As to his other point... Yeah... kid games are not nearly as good or enjoyable to play with my son as Tiny Dungeon 2e or BECMI D&D are. At the end of the day, a rules light RPG for grownups, with curated content and visual aids is probably going to be a better choice for an intelligent kid than the pap that many "Kid RPGs" present.
|Poster: "CHUD II: Bud the Chud
If you are the kind of parent who plays games with your kids, then odds are good that your kids feel safe and supported at home. At that means that your kid occasionally behaves like a CHUD for no apparent reason, and they will take that to an extreme in their TTRPGs sometimes.
If this makes no sense to you, here's the lowdown: Kids know intuitively that experimenting with behavior among their peers can get them ostracized. Acting like a weird little jerk can get them abandoned on the playground. And that is not a great place to be.
But their parents love them unconditionally. If they do something that might get them in trouble, they know that they might get a small sanction: a lost privilege, a time out or a time in, but at the end of they day, they aren't going to be rejected and ostracized. And that means the well-loved child is going to save their boundary pushing for home.
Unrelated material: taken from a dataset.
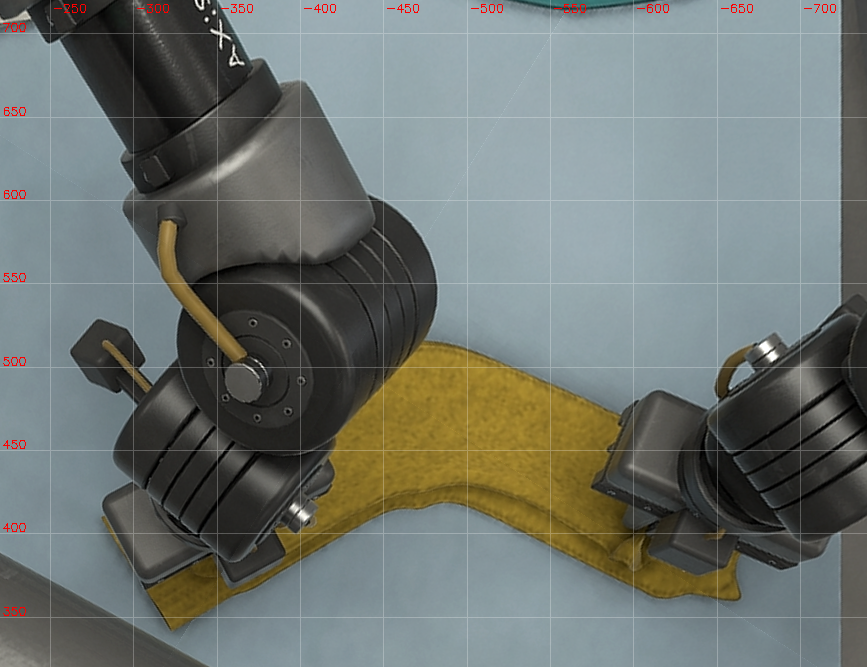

When you are doing something like playing a game with a well-loved kid, they are occasionally going to cheat, or do or say something ugly, just to test to make sure that a) you love them, b) you are going to set meaningful boundaries on their behavior (which makes them feel safe), and c) that the behavior is indeed not acceptable.
Psychologically, it is normal, and a good sign.
But actually dealing with that bullshit is going to kill the fun of playing with your kids stone dead when it happens.